Fang Yawei miró esa escena feliz y frunció el ceño antes de irse.
“Fang Xiaojie,” la llamó Zheng Lanyin. “Sé por qué estás tan contenta. Estás orgullosa de haber usado trucos para hacer que la vida de mi hija sea difícil. Pero quiero decirte algo: incluso si tienes habilidades para ganarte el corazón de los hombres, ¿y qué? Incluso sin hombres, mi hija todavía tiene a su madre y a la familia Lin. En cualquier momento, seguirá siendo la hija de una familia adinerada.”
Fang Yawei se fue furiosa.

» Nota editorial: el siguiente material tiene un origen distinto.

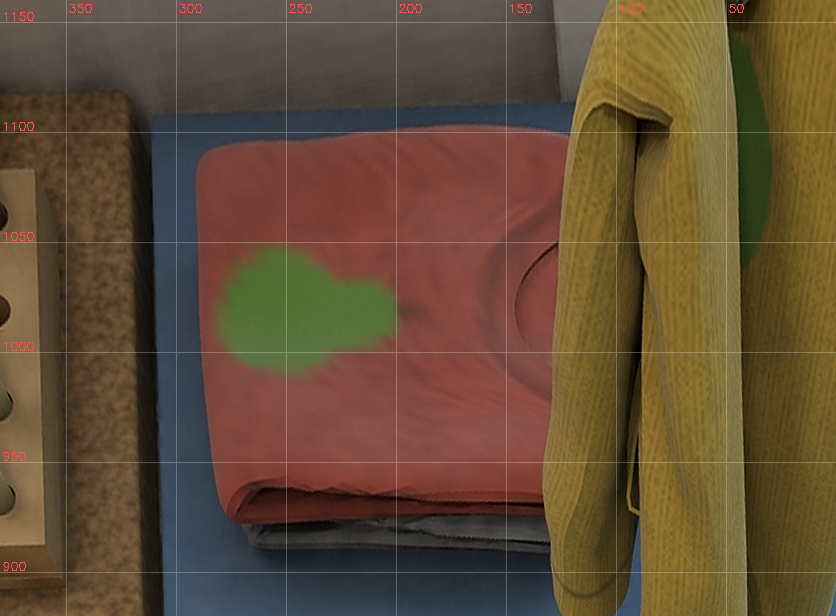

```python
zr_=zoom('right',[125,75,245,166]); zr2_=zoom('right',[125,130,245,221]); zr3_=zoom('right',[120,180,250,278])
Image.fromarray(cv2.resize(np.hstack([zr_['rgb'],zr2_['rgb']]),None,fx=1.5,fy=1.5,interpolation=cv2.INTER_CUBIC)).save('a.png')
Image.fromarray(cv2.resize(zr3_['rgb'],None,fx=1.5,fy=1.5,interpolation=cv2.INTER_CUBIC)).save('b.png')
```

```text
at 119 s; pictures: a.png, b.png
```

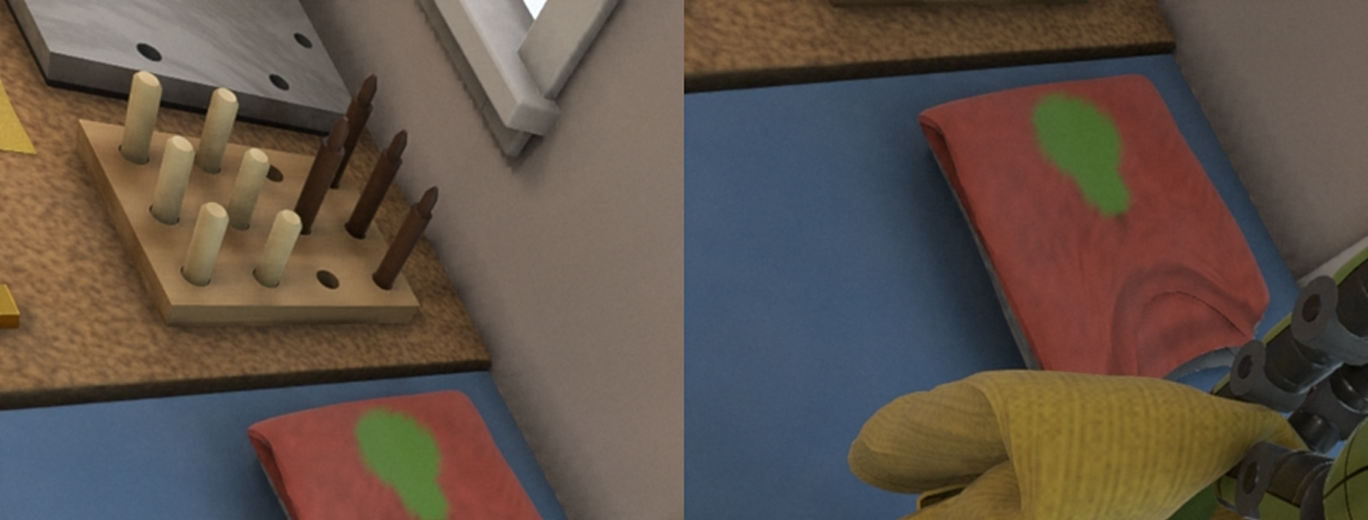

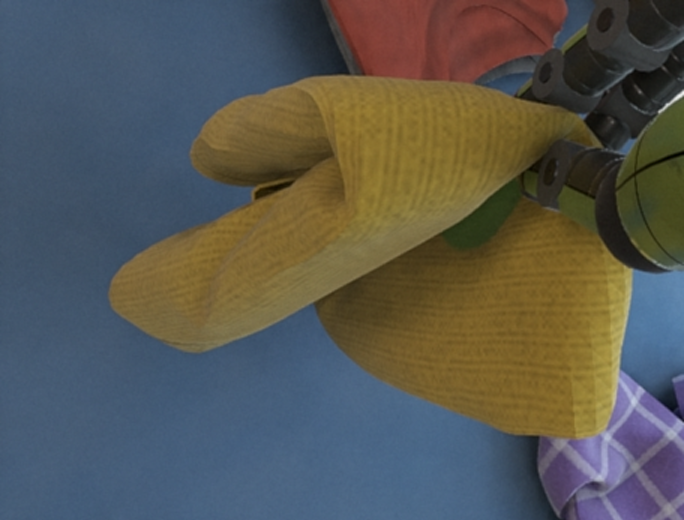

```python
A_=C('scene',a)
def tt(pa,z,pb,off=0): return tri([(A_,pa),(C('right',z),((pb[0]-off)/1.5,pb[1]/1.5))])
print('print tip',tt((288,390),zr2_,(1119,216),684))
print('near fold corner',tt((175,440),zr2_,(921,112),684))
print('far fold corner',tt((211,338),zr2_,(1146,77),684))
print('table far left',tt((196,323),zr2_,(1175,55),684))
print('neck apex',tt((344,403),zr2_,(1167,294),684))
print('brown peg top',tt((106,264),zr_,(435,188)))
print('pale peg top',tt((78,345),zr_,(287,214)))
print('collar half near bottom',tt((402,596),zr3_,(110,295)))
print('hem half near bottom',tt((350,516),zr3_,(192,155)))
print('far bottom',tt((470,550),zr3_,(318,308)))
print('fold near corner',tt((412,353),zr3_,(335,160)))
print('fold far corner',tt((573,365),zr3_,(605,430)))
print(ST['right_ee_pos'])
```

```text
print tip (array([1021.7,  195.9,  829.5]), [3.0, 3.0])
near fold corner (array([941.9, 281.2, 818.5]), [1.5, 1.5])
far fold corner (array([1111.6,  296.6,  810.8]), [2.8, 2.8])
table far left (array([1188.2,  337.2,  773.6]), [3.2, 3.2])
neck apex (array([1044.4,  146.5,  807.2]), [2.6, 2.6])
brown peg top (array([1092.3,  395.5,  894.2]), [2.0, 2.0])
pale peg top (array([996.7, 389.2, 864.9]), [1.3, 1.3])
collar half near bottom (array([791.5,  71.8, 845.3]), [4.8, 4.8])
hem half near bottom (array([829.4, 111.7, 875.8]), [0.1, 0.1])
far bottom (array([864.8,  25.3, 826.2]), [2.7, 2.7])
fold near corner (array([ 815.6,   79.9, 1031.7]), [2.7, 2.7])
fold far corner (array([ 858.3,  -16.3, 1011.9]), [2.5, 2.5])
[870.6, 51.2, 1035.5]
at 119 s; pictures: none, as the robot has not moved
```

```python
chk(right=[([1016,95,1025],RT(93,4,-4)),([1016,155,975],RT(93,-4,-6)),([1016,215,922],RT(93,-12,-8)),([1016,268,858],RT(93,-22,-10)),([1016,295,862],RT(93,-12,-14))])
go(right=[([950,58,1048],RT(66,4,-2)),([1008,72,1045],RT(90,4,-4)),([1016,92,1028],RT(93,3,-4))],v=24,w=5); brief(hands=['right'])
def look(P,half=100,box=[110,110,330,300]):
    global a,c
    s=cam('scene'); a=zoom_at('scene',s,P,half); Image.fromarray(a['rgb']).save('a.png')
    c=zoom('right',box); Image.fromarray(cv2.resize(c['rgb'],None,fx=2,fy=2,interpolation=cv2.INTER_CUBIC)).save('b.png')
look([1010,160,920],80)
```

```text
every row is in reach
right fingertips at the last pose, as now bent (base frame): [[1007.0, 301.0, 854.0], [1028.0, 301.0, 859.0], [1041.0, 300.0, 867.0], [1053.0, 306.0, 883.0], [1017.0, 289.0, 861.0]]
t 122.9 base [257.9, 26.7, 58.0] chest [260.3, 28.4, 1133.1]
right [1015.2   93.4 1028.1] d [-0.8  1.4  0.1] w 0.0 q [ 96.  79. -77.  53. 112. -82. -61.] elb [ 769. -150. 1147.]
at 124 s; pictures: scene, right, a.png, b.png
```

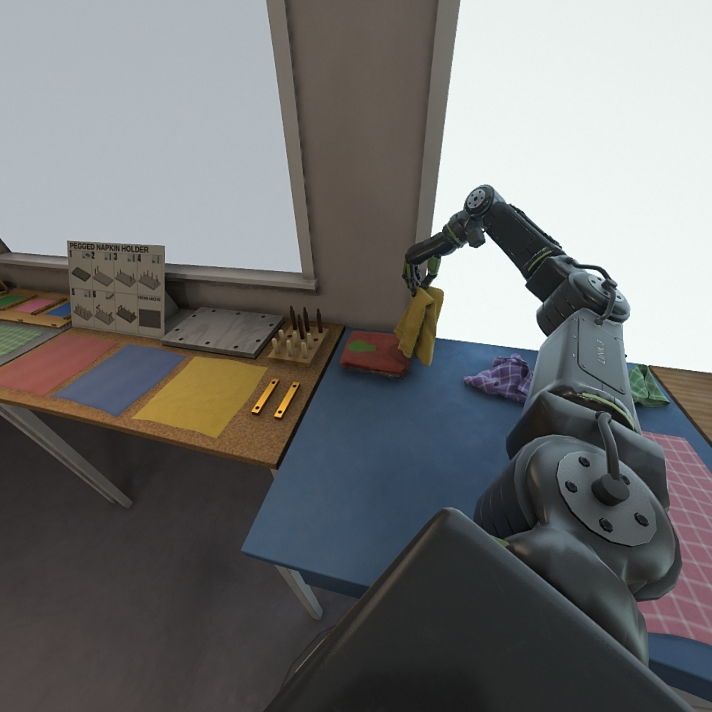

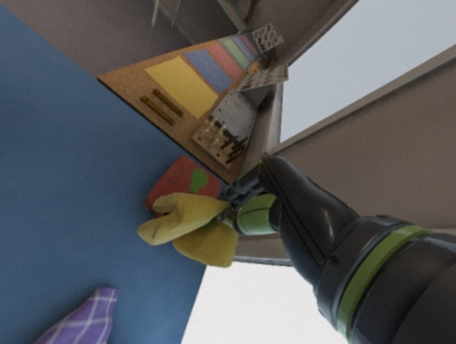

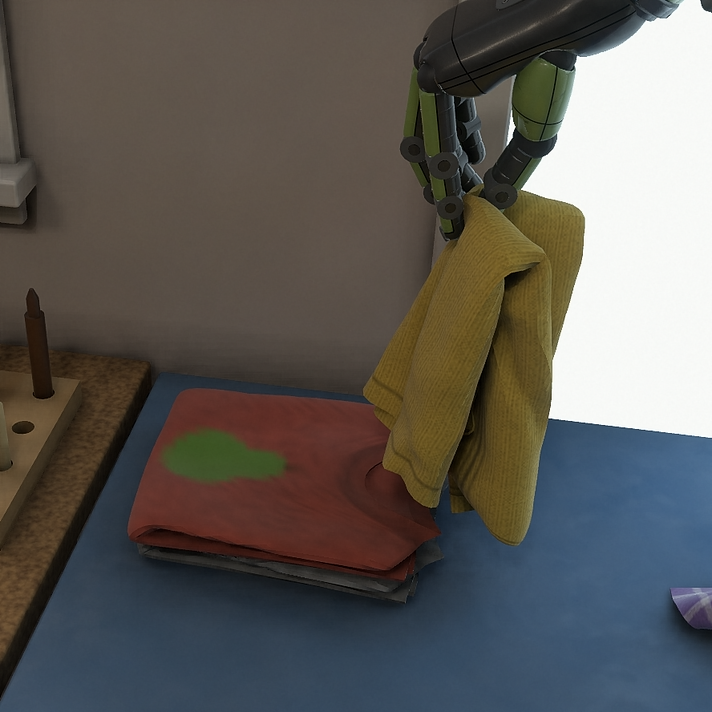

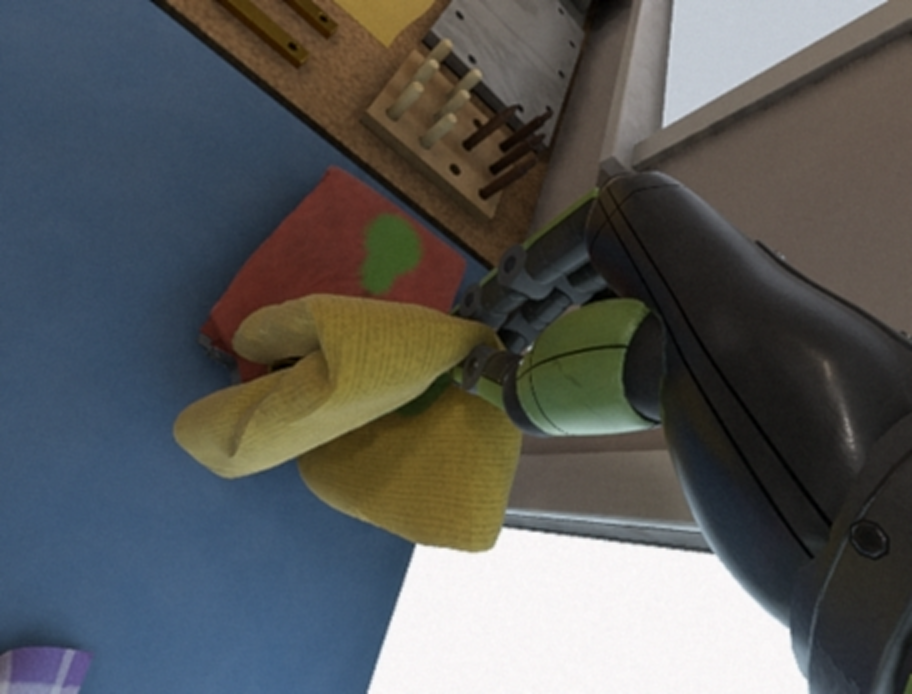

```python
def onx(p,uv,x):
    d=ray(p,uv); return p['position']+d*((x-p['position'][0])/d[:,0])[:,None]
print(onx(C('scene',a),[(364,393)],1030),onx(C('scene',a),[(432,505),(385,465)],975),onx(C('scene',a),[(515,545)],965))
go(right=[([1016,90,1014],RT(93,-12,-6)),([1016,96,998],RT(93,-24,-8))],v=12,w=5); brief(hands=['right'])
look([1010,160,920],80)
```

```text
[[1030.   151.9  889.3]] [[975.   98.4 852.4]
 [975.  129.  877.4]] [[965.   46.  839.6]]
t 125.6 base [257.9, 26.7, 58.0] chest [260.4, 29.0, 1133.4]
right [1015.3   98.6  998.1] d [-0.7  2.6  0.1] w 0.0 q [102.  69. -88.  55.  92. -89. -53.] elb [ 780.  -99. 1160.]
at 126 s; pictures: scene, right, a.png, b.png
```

Lo más frustrante y desesperante era que la familia Fang no podía compararse con la familia Lin. Incluso para las familias realmente adineradas, los Lin eran solo nuevos ricos.
Después de eso, ya no volvió a encontrarse con Fang Yawei. Dondequiera que fuera, todos hablaban de Fang Yawei, de su generosidad y de cómo gastaba dinero sin preocupaciones.
Además de los artículos ya donados, ella también compró todos los demás.
Esta noche, sin duda, Fang Yawei era la persona más destacada.
Zheng Lanyin estaba molesta: “Si no te hubieras divorciado de Feng Xingzhi, tú serías la persona más importante.”
Lin Shiyan sonrió y dijo: “Así está bien ahora.”
“¡Me estás matando de enojo! Lin Shiyan, no me digas que quieres ver a Fang Yawei tan orgullosa delante de ti.”
A Lin Shiyan no le importaba si Fang Yawei estaba orgullosa delante de ella. Siempre solo se preocupó por esa persona. Y ahora, ni siquiera le importaba esa persona, ¿cuánto menos Fang Yawei?